2 tablespoons olive oil
1 yellow onion, diced small
1 green bell pepper, seeded and diced small
2 cloves garlic, minced
3 ribs celery, diced small
1 teaspoon zesty seasoning (I use Ms. Dash Zesty salt free seasoning)
1/2 teaspoon thyme
1 bay leaf
salt and pepper, to taste
1 (12 ounce) package vegan chorizo (I use Melissa's Soyrizo)
1 (15 ounce) can stewed tomatoes (I use Muir Glen)

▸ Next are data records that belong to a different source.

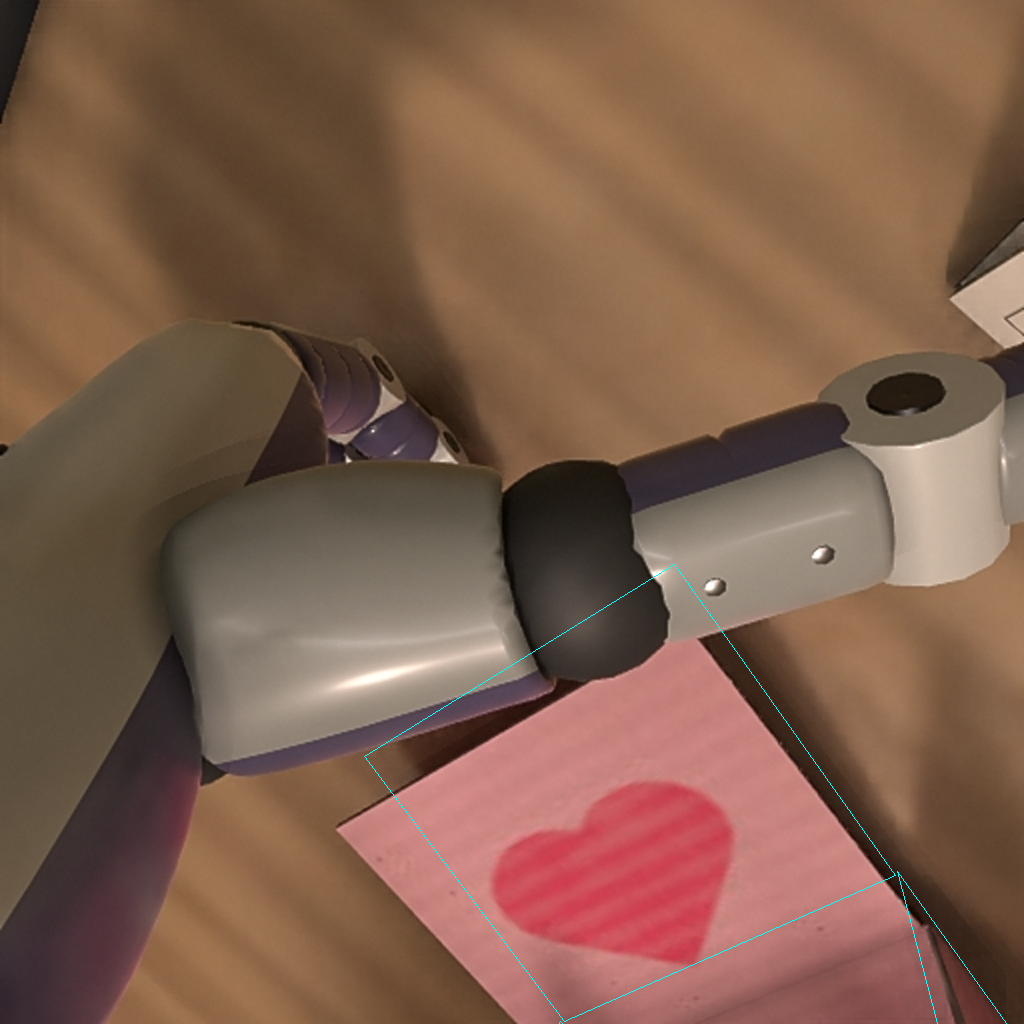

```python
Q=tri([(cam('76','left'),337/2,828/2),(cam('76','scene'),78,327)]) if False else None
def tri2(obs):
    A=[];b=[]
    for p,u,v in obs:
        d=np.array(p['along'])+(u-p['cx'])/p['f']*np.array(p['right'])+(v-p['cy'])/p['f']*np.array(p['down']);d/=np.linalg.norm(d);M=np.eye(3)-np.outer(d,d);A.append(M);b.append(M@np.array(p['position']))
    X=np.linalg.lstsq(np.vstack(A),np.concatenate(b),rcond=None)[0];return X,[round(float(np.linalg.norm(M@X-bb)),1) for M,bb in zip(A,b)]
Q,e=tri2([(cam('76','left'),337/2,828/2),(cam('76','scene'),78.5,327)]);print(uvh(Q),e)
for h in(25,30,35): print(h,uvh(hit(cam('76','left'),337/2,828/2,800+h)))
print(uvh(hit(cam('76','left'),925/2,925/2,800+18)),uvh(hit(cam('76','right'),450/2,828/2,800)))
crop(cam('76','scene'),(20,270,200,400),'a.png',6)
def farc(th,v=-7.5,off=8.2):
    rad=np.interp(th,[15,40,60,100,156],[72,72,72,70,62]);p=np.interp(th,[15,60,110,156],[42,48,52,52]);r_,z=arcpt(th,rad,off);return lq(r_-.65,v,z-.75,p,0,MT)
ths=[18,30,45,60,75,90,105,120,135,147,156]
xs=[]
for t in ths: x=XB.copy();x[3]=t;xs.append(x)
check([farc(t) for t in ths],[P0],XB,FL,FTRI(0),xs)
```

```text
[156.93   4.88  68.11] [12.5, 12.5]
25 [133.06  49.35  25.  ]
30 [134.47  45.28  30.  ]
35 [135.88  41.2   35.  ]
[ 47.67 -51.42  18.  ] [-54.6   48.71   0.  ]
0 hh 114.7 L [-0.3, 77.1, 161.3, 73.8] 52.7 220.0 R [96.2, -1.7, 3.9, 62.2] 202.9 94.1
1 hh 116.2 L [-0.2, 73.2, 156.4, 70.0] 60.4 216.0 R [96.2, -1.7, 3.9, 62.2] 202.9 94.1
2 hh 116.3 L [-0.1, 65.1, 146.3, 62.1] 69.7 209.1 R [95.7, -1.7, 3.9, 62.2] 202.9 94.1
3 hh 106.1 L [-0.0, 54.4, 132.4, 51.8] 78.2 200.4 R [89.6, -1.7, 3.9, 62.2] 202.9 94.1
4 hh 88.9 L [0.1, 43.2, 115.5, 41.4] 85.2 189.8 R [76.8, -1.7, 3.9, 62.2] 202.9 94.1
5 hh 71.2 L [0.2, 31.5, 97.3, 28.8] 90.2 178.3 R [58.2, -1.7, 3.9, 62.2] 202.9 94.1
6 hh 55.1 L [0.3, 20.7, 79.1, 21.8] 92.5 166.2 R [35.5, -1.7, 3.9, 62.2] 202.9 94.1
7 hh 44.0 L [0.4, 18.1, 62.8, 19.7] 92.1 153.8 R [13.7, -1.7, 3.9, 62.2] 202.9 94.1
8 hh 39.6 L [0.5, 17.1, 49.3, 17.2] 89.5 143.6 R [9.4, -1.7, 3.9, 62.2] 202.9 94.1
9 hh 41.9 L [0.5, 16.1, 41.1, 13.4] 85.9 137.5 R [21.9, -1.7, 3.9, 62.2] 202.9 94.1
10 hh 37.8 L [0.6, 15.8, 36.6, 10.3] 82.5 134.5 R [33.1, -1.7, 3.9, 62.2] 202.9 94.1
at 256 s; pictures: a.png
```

1 (12 ounce) package vegan chicken strips (I use Lightlife)
1 cup vegetable stock
2 1/2 cups brown rice, cooked
dash hot sauce, optional (I use Chalua)
1. Heat oil in large skillet (I used one that I could fit the whole dish in to economize on washing dishes, just make sure it has a lid.) Saute the onion, celery, bell pepper, and garlic over medium heat until soft.
2. Add the seasonings and vegan chorizo. Be sure to stir well so it doesn’t stick.
3. Add the tomatoes, vegan chicken strips, stock, and rice, stir well. Reduce heat and simmer until thickened.
4. Serve with dash of hot sauce if desired.